The thought of a child becoming a sexual being though fills the hearts of many parents with fear and abhorrence. The reasons are many: we can’t imagine our innocent, virginal babies growing up and having sexual desires; social attitudes are conservative and only sanction sex after marriage—which these days happens later and later, if at all, certainly well after a person has hit sexual maturity. And we naturally want our children to be ready to cope with the responsibilities that come with being sexually active—the possibility of having a child and knowing how to look after one’s sexual health.
Yet as we continue to try and put a lid on teenage sex, our adolescents are having their way. It’s no secret that teenagers in Singapore are becoming sexually active at a younger age and are more open in their attitudes towards sex.
A recent survey by the National University of Singapore revealed that, of the 900 sexually active teens they polled, 75 percent did not know how to use a condom. And, just last month, the Ministry of Health published statistics that the number of HIV+ people under the age of 29 has doubled in the last seven years, and now account for 20 percent of new cases of HIV.

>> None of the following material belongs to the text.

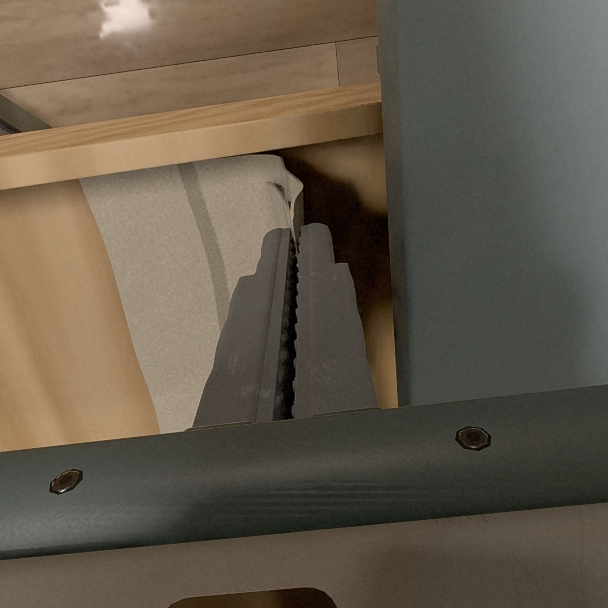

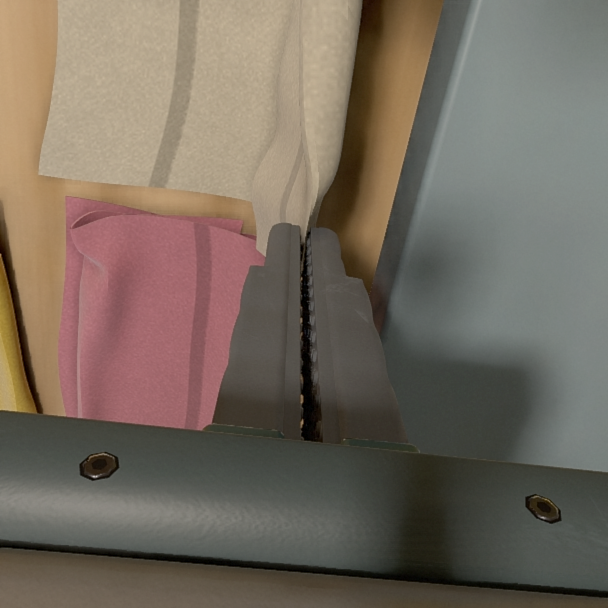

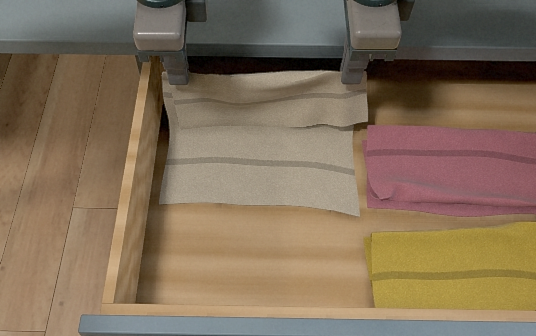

So clearly, although the prevailing message is ‘say no,’ many teenagers are saying ‘yes’—and then not having a clue.
When MOE recently announced revisions to its sex education programmes, The Growing Years and eTeens, that essentially reinforce an abstinence-only approach, I think they’re not addressing a major part of the picture.
Safe sex is obviously a key part of sex education, but is a controversial area when pertaining to sex education for teenagers. A large camp balks at teaching teens how to use, say, condoms and feels it will only encourage teenagers to have sex, while more progressive parents think it’s better for their kids to be safe than sorry.
But while it’s easy to fault MOE’s programmes for what they don’t say, it’s harder to answer the question—what should we be saying to our teens then? On one hand, we should acknowledge that they are sexual beings; on the other, I can’t imagine parents saying to their teenage sons or daughters to ‘go for it!’
There is a middle ground—and quite a well-established one. Known as the ABC approach to sex education, this path is based on the concept of harm reduction. Standing for ‘Abstain, be Faithful, use a Condom’, it advocates abstinence as a failsafe way to prevent pregnancy and STDs (true) but also talks about safe sex and condoms.
This approach arose as a practical way to help prevent the spread of HIV while not sacrificing moral tone and has become popular in the US, in parts of Africa as well as amongst NGOs and some religious organizations.
It seems to strike the right balance: the ideal of abstinence is still advocated but the reality of our sexual nature also acknowledged and protected. Adopting this or something similar for our Singapore community will require a leap of faith but might be one we want to consider taking—if the current trend of teenage sex continues.
The ABC approach is not without issues, of course. For instance, teenagers span the ages of 13 to 19, but while one might talk to a 19-year old about condoms, having the same conversation with a 13-year old would seem inappropriate, and lessons would need to be sensitive to the developmental difference of younger teens and older teens. Nevertheless, this approach allows for much more room for negotiating the complexities of teenage sex than any other.
When our children become sexually active—whether in their teens, 20s or later—there is one thing we can almost be certain of: they aren’t going to be telling us about it (do you talk to your parents about your sex life?). So it’s important they know how to look after themselves. That can mean saying ‘no,’ or if they find themselves saying ‘yes’—because they get carried away, because they want to feel grown up, because of peer pressure, because they are in love – they would at least know how to use a condom.